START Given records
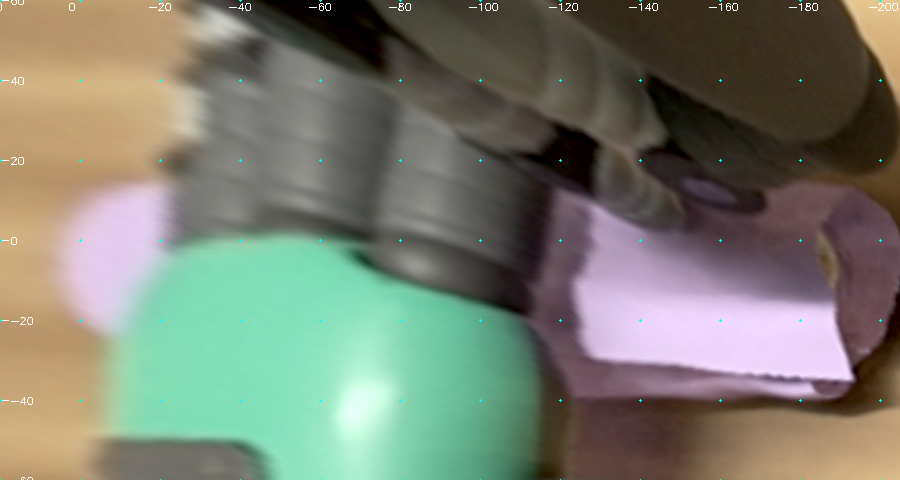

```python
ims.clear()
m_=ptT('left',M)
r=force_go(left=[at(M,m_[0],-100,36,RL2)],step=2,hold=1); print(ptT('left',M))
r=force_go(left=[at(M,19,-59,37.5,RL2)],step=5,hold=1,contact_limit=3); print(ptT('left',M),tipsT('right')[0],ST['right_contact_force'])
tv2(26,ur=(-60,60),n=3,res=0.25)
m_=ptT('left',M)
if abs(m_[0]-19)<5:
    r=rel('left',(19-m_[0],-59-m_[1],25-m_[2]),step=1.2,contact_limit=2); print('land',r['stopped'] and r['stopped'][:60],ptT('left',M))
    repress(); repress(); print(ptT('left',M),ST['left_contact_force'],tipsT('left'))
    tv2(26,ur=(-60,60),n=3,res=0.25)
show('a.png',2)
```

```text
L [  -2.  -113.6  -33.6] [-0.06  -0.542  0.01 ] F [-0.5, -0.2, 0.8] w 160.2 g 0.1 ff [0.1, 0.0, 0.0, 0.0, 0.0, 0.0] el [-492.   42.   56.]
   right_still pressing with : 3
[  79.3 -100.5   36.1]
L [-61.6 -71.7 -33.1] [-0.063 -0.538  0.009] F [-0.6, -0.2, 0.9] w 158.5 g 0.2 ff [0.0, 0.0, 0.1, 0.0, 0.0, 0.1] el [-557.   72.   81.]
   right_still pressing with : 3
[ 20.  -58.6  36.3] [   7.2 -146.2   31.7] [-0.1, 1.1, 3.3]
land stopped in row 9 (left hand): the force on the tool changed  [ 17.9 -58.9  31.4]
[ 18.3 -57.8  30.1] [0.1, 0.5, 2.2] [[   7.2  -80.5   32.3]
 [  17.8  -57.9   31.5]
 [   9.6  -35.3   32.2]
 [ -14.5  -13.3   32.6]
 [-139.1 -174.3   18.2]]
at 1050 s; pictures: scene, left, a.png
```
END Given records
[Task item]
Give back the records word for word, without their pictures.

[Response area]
```python
ims.clear()
m_=ptT('left',M)
r=force_go(left=[at(M,m_[0],-100,36,RL2)],step=2,hold=1); print(ptT('left',M))
r=force_go(left=[at(M,19,-59,37.5,RL2)],step=5,hold=1,contact_limit=3); print(ptT('left',M),tipsT('right')[0],ST['right_contact_force'])
tv2(26,ur=(-60,60),n=3,res=0.25)
m_=ptT('left',M)
if abs(m_[0]-19)<5:
    r=rel('left',(19-m_[0],-59-m_[1],25-m_[2]),step=1.2,contact_limit=2); print('land',r['stopped'] and r['stopped'][:60],ptT('left',M))
    repress(); repress(); print(ptT('left',M),ST['left_contact_force'],tipsT('left'))
    tv2(26,ur=(-60,60),n=3,res=0.25)
show('a.png',2)
```

```text
L [  -2.  -113.6  -33.6] [-0.06  -0.542  0.01 ] F [-0.5, -0.2, 0.8] w 160.2 g 0.1 ff [0.1, 0.0, 0.0, 0.0, 0.0, 0.0] el [-492.   42.   56.]
   right_still pressing with : 3
[  79.3 -100.5   36.1]
L [-61.6 -71.7 -33.1] [-0.063 -0.538  0.009] F [-0.6, -0.2, 0.9] w 158.5 g 0.2 ff [0.0, 0.0, 0.1, 0.0, 0.0, 0.1] el [-557.   72.   81.]
   right_still pressing with : 3
[ 20.  -58.6  36.3] [   7.2 -146.2   31.7] [-0.1, 1.1, 3.3]
land stopped in row 9 (left hand): the force on the tool changed  [ 17.9 -58.9  31.4]
[ 18.3 -57.8  30.1] [0.1, 0.5, 2.2] [[   7.2  -80.5   32.3]
 [  17.8  -57.9   31.5]
 [   9.6  -35.3   32.2]
 [ -14.5  -13.3   32.6]
 [-139.1 -174.3   18.2]]
at 1050 s; pictures: scene, left, a.png
```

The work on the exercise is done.